We have a government now that is prepared to do something about saving water in South Australia. This is the down payment; this is the first instalment of a Labor government that is prepared to bring the Murray River back to life. I made the comment in my maiden speech that I am the only South Australian senator actually born on the Murray. I was born in Murray Bridge in 1954. I remember what it was like back then when we had free-flowing water. We have not got that any more because for 12 years the opposition simply ignored the issue of water. Labor is now starting to do something about it.

What are we going to do? The first thing we want to do is secure drinking water for South Australia. The best way of doing that in the longer term is through a desalination plant. The South Australian state Labor government was prepared to do something about that and, in order to support them, the federal government came to their assistance and what might have been a 50-gigalitre desalination plant will now be either an 80-gigalitre or, with any luck, a 100-gigalitre desalination plant. That is going to start the process of getting us water security in South Australia for drinking water.
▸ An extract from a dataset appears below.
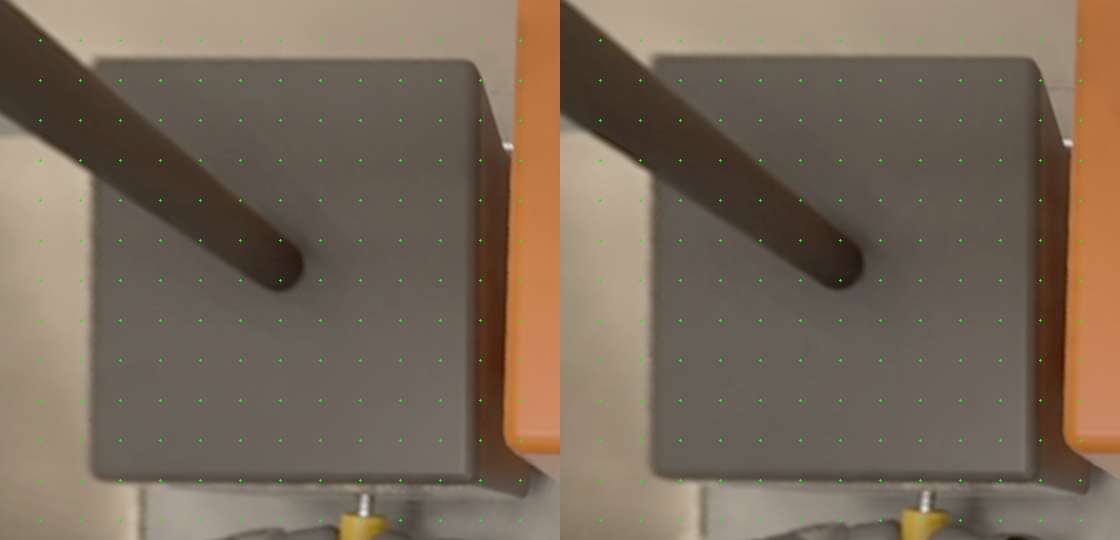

What else are we doing? We are starting to buy stations like Toorale Station as part of a long-term process to increase the amount of water that flows into South Australia. Adelaide needs about 230 gigalitres of water a year. The Murray, as far as it relates to South Australia, needs about 900 gigalitres of water. We are starting this process of buying it back. The previous government did nothing to do that. We have started this process and we will continue to do that. We will continue to buy water. We are not going to force people who currently have water rights to sell those water rights, but we are going out there into the market to purchase this water to get it to where we need it, which is South Australia. We are not prepared to risk Adelaide’s long-term water supply so we are leaving some of that water— (Time expired)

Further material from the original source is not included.